Sunday, November 03, 2013
Has it really been almost 3 months since I posted on here? Wow! Time flies, I guess.
I'm laughing at myself a little, reading the last few posts I wrote. In July and August, I'd probably have cried and thrown in the towel if I'd known that in November I'd only be able to claim a 5 pound loss in 3 months. But ya know what, I'm amazed by it and telling myself to be careful instead. That seemingly small loss means that I'm taking care of myself and not letting all those crazy cravings get out of control. It means that I'm eating healthy and even though I'm not getting the exercise I'd like to, I'm doing ok. And I know that the weight loss won't continue for much longer.

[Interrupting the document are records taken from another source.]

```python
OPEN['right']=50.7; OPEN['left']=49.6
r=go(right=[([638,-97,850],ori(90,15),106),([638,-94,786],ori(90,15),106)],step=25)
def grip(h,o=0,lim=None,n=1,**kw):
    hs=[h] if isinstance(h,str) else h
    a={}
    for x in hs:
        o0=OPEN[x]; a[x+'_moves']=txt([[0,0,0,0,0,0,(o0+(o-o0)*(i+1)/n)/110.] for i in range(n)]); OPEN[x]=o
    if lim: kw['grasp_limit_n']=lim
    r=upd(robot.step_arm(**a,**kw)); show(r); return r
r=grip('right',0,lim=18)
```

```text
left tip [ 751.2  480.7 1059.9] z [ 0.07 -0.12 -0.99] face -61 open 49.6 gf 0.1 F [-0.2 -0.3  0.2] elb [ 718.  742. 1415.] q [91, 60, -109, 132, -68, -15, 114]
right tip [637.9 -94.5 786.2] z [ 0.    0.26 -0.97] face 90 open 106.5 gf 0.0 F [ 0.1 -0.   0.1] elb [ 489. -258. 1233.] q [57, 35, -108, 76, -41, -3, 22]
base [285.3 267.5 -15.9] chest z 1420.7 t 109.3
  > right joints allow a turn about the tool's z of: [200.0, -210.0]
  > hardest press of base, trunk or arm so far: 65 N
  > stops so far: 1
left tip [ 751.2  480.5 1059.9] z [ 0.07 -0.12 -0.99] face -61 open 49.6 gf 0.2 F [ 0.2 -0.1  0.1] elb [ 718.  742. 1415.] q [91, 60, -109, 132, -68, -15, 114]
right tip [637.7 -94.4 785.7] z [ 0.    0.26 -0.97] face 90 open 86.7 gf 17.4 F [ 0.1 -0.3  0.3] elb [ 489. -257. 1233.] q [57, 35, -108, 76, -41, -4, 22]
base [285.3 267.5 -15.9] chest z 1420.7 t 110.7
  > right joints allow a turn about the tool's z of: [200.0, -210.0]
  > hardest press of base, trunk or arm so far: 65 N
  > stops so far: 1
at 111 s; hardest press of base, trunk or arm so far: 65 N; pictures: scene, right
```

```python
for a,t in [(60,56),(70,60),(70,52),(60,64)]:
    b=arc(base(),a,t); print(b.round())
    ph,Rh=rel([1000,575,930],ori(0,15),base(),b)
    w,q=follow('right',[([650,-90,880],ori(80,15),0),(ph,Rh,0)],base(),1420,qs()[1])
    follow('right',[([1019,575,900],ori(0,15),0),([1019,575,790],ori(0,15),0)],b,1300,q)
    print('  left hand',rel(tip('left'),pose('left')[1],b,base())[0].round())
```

Pregnancy isn't the time to worrying about the weight, but it is an excellent time to get myself on track with good eating habits.
Oh! Did I forget to mention that little detail? Yeah, I'm 11 weeks pregnant! Peanut is due to arrive in mid-to-late May. We didn't expect it, but we're all thrilled!! So far, everything looks healthy and happy and good!
So, assuming that I remember to keep up with this, you won't hear much about weight loss or great new exercise plans (lots of walking and stuff like that). But, you may see a lot about trying to strengthen good habits and figure out good routines that will work with another little one in the picture. I know it won't be easy, but it's a good kind of difficult, ya know?
Oh! And if you're my friend on Facebook, you didn't miss an announcement... We aren't telling there until after Thanksgiving (15 weeks).
Sunday, August 04, 2013
I should never, ever read or write anything when I'm stressed and overly emotional. Just saying... I meant everything I said in my last blog post. But when I look at it today, it feels a little pathetic and not exactly what I meant to express.
I'm frustrated with myself and my inability to keep anything going. But then, I've lost a couple of pounds in the past week, so maybe that little pity party was what I needed.
Regardless, I've been thinking and have an idea of where I'm heading. There were some good points in the comments I got. And I'm taking it all seriously. Liz's question about whether a lower pressure team would better help me meet my goals really made me think. And the fact is, it wouldn't. I would be more likely to skate by.
So, while I'm not positive on what I'm doing next, I know that I'm not going to squander the rest of this round of challenges. It's time to dig back in and find what works... and to start with it might be painstakingly forcing myself to get every point possible in those challenges just to keep that ball moving.
Wednesday, July 31, 2013
Everywhere I look lately I'm seeing comments about team members not doing enough and not working hard enough. Yes, I'm guilty and fall into that category more often than I'd like to admit.
So, where do I go from here? A part of me wants to say forget it and either drop off the teams or go floater. Part of me wants to fight back. And a huge part of me just wants to give up.
No, I'm not looking for a million comments telling me why I should stay or what I need to do differently. I just need to say what I think without bringing down my teams or anything like that.
Maybe I need to be in a low pressure team where I'm not hurting anyone but me with the way my life is.
I dunno... isn't vacation supposed to be lower stress?